Along with its financial and legal impact, the royal commission will have a significant negative knock-on effect on the banks’ digital transformation efforts, writes DTS' Marcelo Silva.
The royal commission inquiry into banks and financial services firms has rocked the Australian finance industry to its core.
The malpractice that has been revealed, including lying to regulators, alleged bribery, forged documents and mis-selling, is staggering and almost difficult to believe.
Only sadly, it is true, and the impact on the financial services industry will be felt for many years to come.
However, that impact extends beyond the legal and financial ramifications you may expect, to a significant negative knock-on effect on the banks’ digital transformation efforts.
The customer is now in total control of the way organisations do business and ‘digital’ has been thrust to the heart of a customer-first strategy. Businesses of all shapes and sizes are focused on ‘being digital’ in order to deliver the customer-centric service consumers expect.
However, the royal commission has undermined everyone’s stance on a customer-first strategy within financial services.
The banks can make promises about what they will deliver to their customers until they’re blue in the face, but the royal commission clearly shows these promises to be lies.
Financial services organisations are still out for themselves; they’re deceptive and focused on profit-making. The antithesis of ‘customer-first’.
This is unfortunate as the banks had actually been progressing well with digital transformation.
ANZ, in particular, has done great work over the last two years, implementing its “agile methodology” across the organisation and employing experienced female senior digital executives, but the royal commission has undermined all their efforts, and the banks have taken huge leaps backwards.
In a manner that’s reminiscent of the way US customers lost trust in the US banking system after the global financial crisis (GFC), customers in Australia are now questioning the sincerity of all their financial service providers.
So amid this environment of fear and distrust, non-traditional digital ‘disruptors’ are gaining traction. Homegrown start-ups had already emerged to address the issues facing traditional financial services providers and now customers are seeing the merit in moving away from traditional banks.
For example, SocietyOne is making peer-to-peer lending simple and profitable, and Prospa, a start-up that helps people with small business loans, is gaining momentum.
With blockchain going from strength to strength, alternative payment solutions such as BitPOS and Tyro Payments are becoming increasingly commonplace for consumers.

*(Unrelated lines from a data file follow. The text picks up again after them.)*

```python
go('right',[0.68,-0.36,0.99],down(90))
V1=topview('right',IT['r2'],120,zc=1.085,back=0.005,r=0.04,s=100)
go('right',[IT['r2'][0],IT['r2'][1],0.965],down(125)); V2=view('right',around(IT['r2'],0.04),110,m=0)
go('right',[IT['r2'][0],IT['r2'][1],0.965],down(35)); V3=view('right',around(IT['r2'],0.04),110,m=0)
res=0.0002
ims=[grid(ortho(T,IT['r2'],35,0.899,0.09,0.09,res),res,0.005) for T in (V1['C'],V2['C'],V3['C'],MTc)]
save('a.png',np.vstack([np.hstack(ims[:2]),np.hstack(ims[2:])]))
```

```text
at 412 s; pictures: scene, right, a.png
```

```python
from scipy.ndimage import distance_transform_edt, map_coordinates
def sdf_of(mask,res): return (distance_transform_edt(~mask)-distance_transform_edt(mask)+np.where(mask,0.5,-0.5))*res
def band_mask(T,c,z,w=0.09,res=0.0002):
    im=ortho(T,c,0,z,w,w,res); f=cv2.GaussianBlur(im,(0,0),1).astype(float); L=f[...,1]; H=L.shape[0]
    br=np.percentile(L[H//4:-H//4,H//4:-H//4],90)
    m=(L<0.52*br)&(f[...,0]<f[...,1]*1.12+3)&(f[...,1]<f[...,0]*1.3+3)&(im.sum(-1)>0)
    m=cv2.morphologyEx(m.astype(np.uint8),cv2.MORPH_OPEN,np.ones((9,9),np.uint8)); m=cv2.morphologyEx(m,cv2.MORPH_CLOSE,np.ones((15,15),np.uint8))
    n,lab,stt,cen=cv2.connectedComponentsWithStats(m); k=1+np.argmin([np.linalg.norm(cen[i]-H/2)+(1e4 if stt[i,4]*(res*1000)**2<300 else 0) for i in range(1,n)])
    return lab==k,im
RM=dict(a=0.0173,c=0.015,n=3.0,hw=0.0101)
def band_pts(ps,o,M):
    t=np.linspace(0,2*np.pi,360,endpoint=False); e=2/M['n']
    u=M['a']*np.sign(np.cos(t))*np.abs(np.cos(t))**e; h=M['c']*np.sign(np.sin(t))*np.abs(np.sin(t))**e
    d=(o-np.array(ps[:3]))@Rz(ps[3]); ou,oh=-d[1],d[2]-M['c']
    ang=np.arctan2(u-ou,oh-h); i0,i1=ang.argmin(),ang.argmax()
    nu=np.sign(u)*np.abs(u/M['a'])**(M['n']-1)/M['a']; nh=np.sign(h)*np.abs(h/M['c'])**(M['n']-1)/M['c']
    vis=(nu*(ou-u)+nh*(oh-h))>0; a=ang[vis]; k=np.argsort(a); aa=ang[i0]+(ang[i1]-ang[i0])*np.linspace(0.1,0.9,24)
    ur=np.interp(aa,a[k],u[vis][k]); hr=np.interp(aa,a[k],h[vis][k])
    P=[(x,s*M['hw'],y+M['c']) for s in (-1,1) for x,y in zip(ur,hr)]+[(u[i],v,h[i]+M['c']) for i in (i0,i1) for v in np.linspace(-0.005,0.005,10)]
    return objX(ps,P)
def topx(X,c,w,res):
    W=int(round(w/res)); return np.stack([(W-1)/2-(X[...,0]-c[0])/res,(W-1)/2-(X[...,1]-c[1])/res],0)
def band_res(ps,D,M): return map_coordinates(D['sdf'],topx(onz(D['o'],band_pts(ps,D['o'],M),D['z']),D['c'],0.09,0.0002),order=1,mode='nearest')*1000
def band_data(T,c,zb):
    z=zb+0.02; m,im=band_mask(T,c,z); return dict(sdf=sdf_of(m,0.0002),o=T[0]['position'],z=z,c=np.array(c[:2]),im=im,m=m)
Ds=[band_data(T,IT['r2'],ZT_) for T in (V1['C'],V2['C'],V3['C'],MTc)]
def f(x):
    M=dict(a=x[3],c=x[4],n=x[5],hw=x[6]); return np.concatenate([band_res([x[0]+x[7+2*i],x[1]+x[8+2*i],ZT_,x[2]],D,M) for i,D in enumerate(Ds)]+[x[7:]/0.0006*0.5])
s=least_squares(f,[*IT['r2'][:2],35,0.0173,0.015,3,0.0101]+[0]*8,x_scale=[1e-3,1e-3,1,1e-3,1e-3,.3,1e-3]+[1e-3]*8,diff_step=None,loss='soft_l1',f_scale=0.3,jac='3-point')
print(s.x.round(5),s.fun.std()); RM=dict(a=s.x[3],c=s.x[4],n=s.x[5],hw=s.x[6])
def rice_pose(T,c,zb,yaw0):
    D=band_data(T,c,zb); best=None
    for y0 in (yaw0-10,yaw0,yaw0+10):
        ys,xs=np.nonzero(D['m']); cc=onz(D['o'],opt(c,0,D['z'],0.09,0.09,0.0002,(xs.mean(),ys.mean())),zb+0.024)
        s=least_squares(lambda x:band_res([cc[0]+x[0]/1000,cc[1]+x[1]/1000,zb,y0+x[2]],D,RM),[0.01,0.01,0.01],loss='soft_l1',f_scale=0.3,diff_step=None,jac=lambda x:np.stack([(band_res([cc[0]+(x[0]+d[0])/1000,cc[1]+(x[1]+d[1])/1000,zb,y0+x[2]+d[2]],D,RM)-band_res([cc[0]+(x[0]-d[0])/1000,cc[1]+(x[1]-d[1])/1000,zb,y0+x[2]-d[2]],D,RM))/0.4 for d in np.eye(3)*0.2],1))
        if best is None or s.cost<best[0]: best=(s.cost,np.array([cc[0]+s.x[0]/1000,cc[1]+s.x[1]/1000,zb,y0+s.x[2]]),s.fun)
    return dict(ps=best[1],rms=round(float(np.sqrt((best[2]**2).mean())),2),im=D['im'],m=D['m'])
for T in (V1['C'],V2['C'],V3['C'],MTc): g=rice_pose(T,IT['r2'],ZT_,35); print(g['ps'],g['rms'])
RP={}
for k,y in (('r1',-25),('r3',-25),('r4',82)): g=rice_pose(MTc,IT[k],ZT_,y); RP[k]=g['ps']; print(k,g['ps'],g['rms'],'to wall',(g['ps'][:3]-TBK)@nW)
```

Over the next five years, automated services such as digital wallets and robo-investing will be the conventional way of transacting and before long, digital will ultimately be the platform for all banking services.
So what does that mean for the traditional financial services organisations? How can they come back from the distrust and ill-will created as a result of the royal commission and hold their own in a market disrupted by these new players?
Firstly, the banks need to win back customers’ trust and the only way they can do that is by getting on the front foot and creating the narrative.
Just as technology has led to a shift in the way Australians perceive financial institutions, it has also changed the way we consume information. CEOs need to use social channels such as twitter to create a dialogue with customers and apologise profusely.
The leaders of the US banks did so after the GFC and it needs to happen here, too.
But it’s easy to pay lip service to a new attitude. The Australian financial services organisations need to start living and breathing it, too. Once they can put the royal commission behind them, banks need to refocus on their customer-first strategy and start earning our trust back.
Whilst the industry overall has already invested heavily in technology-led back office transformations, this focus on improving internal systems needs to be weighed against customer demands for increased functionality as well as the industry’s need for increased cost efficiency and productivity of existing assets.
One way to do this could be to use AI technology to override previous services provided by middlemen or advisers.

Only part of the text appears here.